I looked over the part where you linked me in further depth. The graphs are
good, but I'm really disconcerted about the applicability of ned-tries
because the metrics aren't what I'm interested in. An insertion has to be
performed once per memory instruction. I read and have heard that for most
software, memory operations tend to occur statistically about 33% of the
time. So, I have to focus on # of instructions per insertion. Update is
really just insertion. Nothing really is deleted, just updated.
@Bitwise tries are hugely superior to red black trees for close and
exact find lookups
"Bitwise" - I don't want to fall back to using a bitvector. Those have
already be applied in academia, and are publicly available. That's where I
think everyone falls short; you might get ultimate speed there, but with
good concurrent design and hardware primitive usage you can vastly reduce
*perceived latency*. Also, identity diversity is a moot topic with
bitvector shadow memory.
@I think you may need to scale your estimates...

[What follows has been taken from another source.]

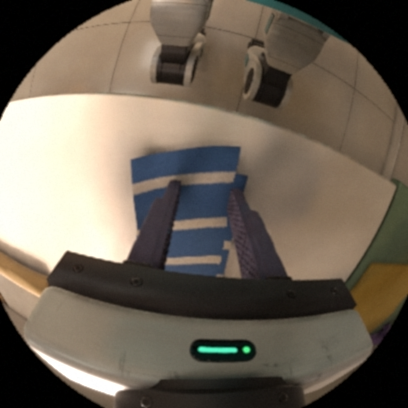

Well, *immediate* tree rebalancing shouldn't ever occur unless the worst
case occurs, which is that the two target application threads content for
memory on a near same time basis. Also, all trees operate on colocal
data-regionally colocated within proximally 255 bytes to be exact (on 32bit
hardware). In fact, most tree insertion operations can be made very highly
lazy-do not really update any of the other nodes of the tree, just
continuously insert, even if numerous conflicting addresses aren't
immediately resolved. I think identity storage schemes can be proven
associative and commutative, greatly facilitating both concurrency and
overall correctness. In this way, rebalancing is a rather infrequent
operation.
On Thu, Mar 5, 2015 at 7:30 PM, Niall Douglas
On 5 Mar 2015 at 13:49, Kenneth Adam Miller wrote:
Well, my requirements are that I store range-offset encodings and be able to access them for any reason as fast as possible. So, what I was thinking about doing was storing a range-value encoding as a tree, but it could be any kind of self balancing tree. The thing with red-black trees is, I know how to make them wait-free by reading and implementing a whitepaper that UTDallas published.
The rebalancing generates a lot of cache line invalidation traffic, and ruins concurrent modify performance. Academic theory often misses the reality.

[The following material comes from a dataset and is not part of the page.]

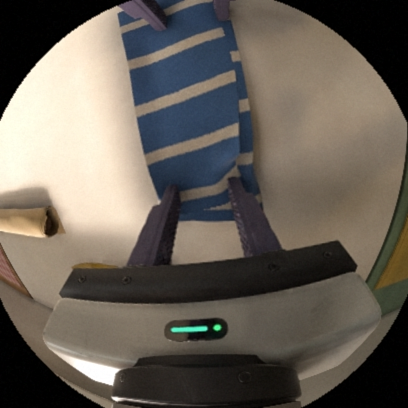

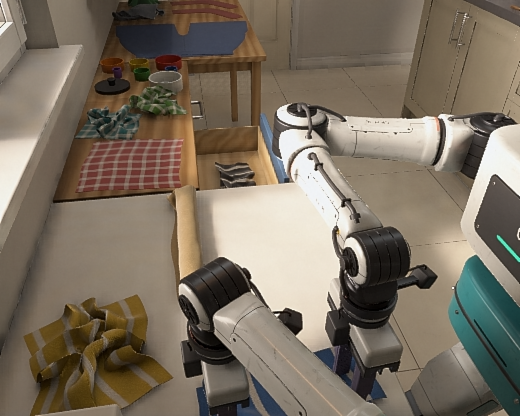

Does your nedtree cover the ability to store range value encodings? Because my thinking is, with a trie, you can get the first 3 bytes of an integer without giving up to much space (it requires only slightly less than 32 megabytes contiguously stored). Each entry in that 32 megabytes can be a pointer to a red-black tree node, wherein when you do an insertion, you revert back to the wait-free redblack tree implementation. So, you can still do range-value encodings, but it will also be far, far faster than if you didn't having this caching to accelerate it.
nedtries provide a size_t key index algorithms. You can build the rest from that.
Bitwise tries are hugely superior to red black trees for close and exact find lookups, but inferior for closest find lookups. You can see some graphs at http://www.nedprod.com/programs/portable/nedtries/.
I estimate that it requires at most about 11 instructions in the absolute worst case scenario to do an insertion, and typical 7 instruction on the usual "cache-miss"., and amortized 2 instruction for contiguous memory insertions. It is very highly scalable, and can be managed in flexibly with various concurrency runtime patterns.
I think you may need to scale your estimates by about 10x. A cache line miss costs about 250 CPU cycles alone, and any kind of tree algorithm spends most of its time waiting on cache lines.
This is why bitwise tries are much faster than red black trees on out of order CPUs: they execute out of order much better. On an in order core like Intel Atom bitwise tries are extremely slow, and they're not great on even a Cortex A15 ARM either.
nedtries costs about 100 CPU cycles per insert/find/remove. That is exceptionally well balanced, most algorithms are much slower at say insert than finds (e.g. hash tables). If you do equally do finding, inserting and removing, and your item count is less than 10,000, bitwise tries are unbeatable.